He knew Aaron as a friend and lawyer. On January 13, he headlined "Prosecutor as Bully," saying:
Whatever Aaron did wasn't for personal gain. He did what he thought right. JSTOR understood. "They declined to pursue their own action against Aaron."
They asked prosecutors to drop charges. "MIT, to its great shame, was not as clear."
Prosecutors took full advantage. They got the excuse they wanted to target Aaron. They wrongfully criminalized him.
"From the beginning, the government worked as hard as it could to characterize what Aaron did in the most extreme and absurd way."
It suggested he downloaded academic and scholarly articles for profit.
"But anyone who says that there is money to be made in a stash of ACADEMIC ARTICLES is either an idiot or a liar.
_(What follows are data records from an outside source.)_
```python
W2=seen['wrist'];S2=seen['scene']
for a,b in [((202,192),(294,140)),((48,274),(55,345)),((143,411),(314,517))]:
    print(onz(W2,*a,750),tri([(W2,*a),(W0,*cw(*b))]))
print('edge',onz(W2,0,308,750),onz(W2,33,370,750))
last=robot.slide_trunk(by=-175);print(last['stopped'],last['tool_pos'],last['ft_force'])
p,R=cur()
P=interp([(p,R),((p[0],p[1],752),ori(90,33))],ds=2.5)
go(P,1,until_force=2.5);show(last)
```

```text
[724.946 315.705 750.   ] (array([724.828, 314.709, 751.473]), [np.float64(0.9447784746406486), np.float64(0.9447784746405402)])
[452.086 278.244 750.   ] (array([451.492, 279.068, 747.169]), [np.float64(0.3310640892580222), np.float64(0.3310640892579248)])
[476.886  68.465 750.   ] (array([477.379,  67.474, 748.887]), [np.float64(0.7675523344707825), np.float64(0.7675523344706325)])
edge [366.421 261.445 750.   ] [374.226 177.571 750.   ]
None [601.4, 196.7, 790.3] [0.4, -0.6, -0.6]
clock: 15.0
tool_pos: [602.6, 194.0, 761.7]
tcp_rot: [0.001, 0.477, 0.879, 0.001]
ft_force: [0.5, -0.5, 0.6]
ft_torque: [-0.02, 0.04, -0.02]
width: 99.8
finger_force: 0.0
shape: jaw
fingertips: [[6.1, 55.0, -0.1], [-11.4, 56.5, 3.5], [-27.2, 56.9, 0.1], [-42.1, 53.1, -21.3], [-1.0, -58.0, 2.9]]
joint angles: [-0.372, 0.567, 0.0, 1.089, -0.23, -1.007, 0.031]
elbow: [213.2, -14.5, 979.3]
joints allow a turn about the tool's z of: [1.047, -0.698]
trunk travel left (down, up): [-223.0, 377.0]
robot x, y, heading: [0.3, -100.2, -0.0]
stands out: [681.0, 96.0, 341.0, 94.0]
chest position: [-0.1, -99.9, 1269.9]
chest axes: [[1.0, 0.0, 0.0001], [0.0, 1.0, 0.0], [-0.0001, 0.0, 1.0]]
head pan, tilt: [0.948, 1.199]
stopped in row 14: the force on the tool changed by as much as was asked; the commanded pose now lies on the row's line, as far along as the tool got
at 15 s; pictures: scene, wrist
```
It was clear what this was not, yet our government continued to push as if it had caught the 9/11 terrorists red-handed."
"Aaron had literally done nothing in his life 'to make money.' " Whatever he earned wasn't by intent.
"(W)e live in a world where the architects of the financial crisis, (notorious despots, and other scoundrels) regularly dine at the White House."
"(W)hy (was) Aaron labeled a 'felon?' " Prosecutors bled him dry. "(W)e need to get beyond the 'I'm right so I'm right to nuke you' ethics that dominates our time."
"That begins with one word: shame. One word, and endless tears."
A previous article questioned the official suicide story. It quoted Aaron extensively in his own words. It asked if he sounded like someone planning suicide.
He advocated online openness and freedom. He called information "power." He wanted it in the public domain. He wanted everyone able to share it freely and openly. Failure is "too high a price to pay," he said.
It's "outrageous and unacceptable," he added. Possessors of information are obligated to share it. They're morally bound not to "keep this privilege for (them)selves."
"(S)haring isn't immoral - it's a moral imperative. Only those blinded by greed would refuse to let a friend make a copy."